Vivemos uma crise civilizatória? Acho que não. A questão é mais complexa do que pensa nossa vã propaganda política. A expressão “crise civilizatória” me parece mais clara como marketing de ideias do que como conceito, daí ser tão útil na polarização em ambas as margens do rio. Um reparo epistemológico — não acho que exista nenhuma definição simples de “civilização”. A definição, nesse caso, ocuparia um livro de no mínimo 200 páginas — livro “Grammaire de Civilisations”, do historiador Braudel, seria um bom começo para o leitor atento.

Aliás, como dizia Pascal no século 17, existem palavras do uso corrente que é melhor nem tentar definir, porque atrapalha a comunicação. “Civilização” cai como uma luva nesse reparo epistemológico pascaliano.

É UMA UTOPIA – Suspeito que a expressão seja um caso pouco analisado de utopia pura e simples. Aliás, creio que a imensa maioria das pessoas que usa a palavra “civilização” o faz dentro desse caso de utopia, quando não com intenção de autopropaganda política pura e simples.

“Civilização é uma sociedade que vive por valores.” Essa frase chega a ser hilária de tão absurdamente imprecisa. A palavra “valores” em si não merece tanto crédito assim, para além do uso quando falamos no valor do dólar em relação ao real.

Não que não possam existir comportamentos positivamente valorizados num grupo social, mas, sim, que essa valorização “não segura muita água”, como se fala em filosofia em inglês, querendo dizer que não fica muito tempo de pé.

E OS VALORES? – A realidade “para além dos valores” costuma sempre vencer no dia a dia, entre pessoas e entre nações. Os advogados são a prova cabal da nulidade dos valores. O Google diz algo assim —civilização é um estado avançado do desenvolvimento humano em termos estéticos, econômicos, sociais, políticos e ainda culturais.

Tomemos uma variável —escravidão, difícil de ser considerada “avançada”. Roma tinha escravos, Grécia tinha escravos, a Europa iluminista ganhava dinheiro com escravos, inclusive alguns filósofos considerados “progressistas”.

Não vou dizer os nomes neste texto porque, antes de tudo, não levo a sério a expressão “progressista” e, depois, porque não quero investir na palhaçada do cancelamento.

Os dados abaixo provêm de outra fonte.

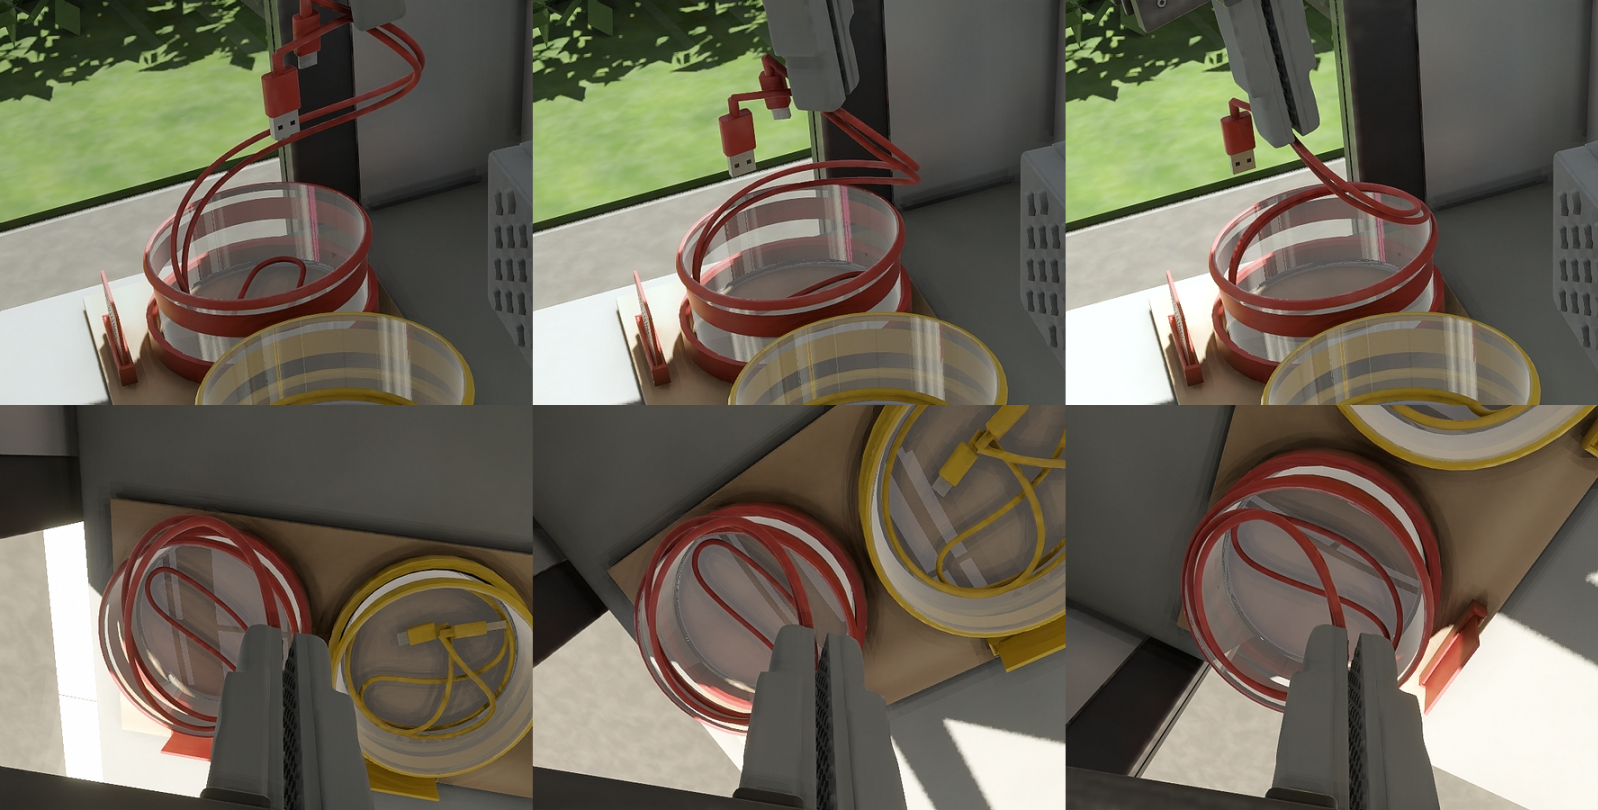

Enfim, toda “civilização” até hoje tinha muitos escravos. Onde ia se encontrar força motora antes da revolução industrial que não fosse

NAS COLÔNIAS – A Europa começou a usar essa expressão para se diferenciar de suas colônias, estas não civilizadas. Uma crítica ao pensamento colonial derruba essa ideia em segundos. Indígenas não seriam civilizados, africanos ou negros, tampouco.

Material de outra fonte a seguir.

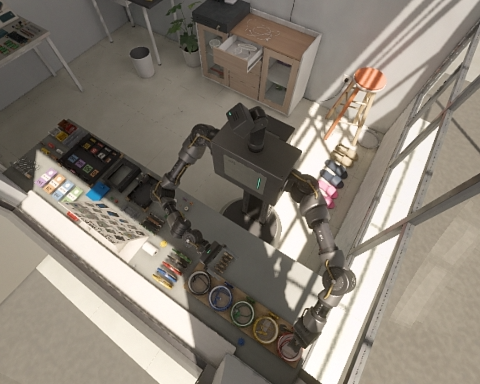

Indígenas e africanos negros tampouco se salvariam pelo critério utópico de uma civilização —critério este que alimenta quem fala dessa tal crise— na medida em que alguns eram canibais e outros também praticavam escravidão em seu mercado.

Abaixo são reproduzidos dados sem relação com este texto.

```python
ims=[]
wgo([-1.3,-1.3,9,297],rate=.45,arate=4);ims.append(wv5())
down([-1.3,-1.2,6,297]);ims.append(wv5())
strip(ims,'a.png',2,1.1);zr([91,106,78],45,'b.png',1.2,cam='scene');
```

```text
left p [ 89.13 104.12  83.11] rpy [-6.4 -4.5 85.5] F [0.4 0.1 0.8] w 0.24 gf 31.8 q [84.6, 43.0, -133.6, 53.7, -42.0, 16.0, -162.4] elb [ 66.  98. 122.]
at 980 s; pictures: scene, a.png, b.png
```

A esquerda no Brasil em 2022 cravou entre a propaganda política do PT para presidente que os bolsonaristas representavam uma crise civilizatória. Falou-se tanto nisso que a expressão “crise civilizatória” ficou próxima do uso banalizado da expressão “energia” para além da física. Por outro lado, a ideia cara à direita de que há uma crise na “civilização ocidental” joga no colo da esquerda a culpa por isso, principalmente no campo do comportamento sexual, dissolução das famílias e da educação das crianças.

CRISE CIVILIZATÓRIA – Por incrível que pareça, ambos os lados fazem uso da mesma expressão vazia para se referir ao presente. Apesar de a esquerda não gostar muito dessa coisa de “civilização ocidental”, pensa no ideário iluminista e humanista europeu para dizer que bolsonaristas geram crise civilizatória. O mesmo ideário que a direita considera seu “tesouro ocidental”.

Mesmo que usemos a expressão “crise civilizatória” num sentido frouxo semanticamente, tomando por exemplo a democracia como núcleo positivo da civilização em crise —o que está longe de ser evidente, por exemplo, para chineses—, só daqui a uns 500 anos alguém poderá dizer algo sobre o período em que vivemos.

Por enquanto, melhor silenciar e cuidar do nosso jardim.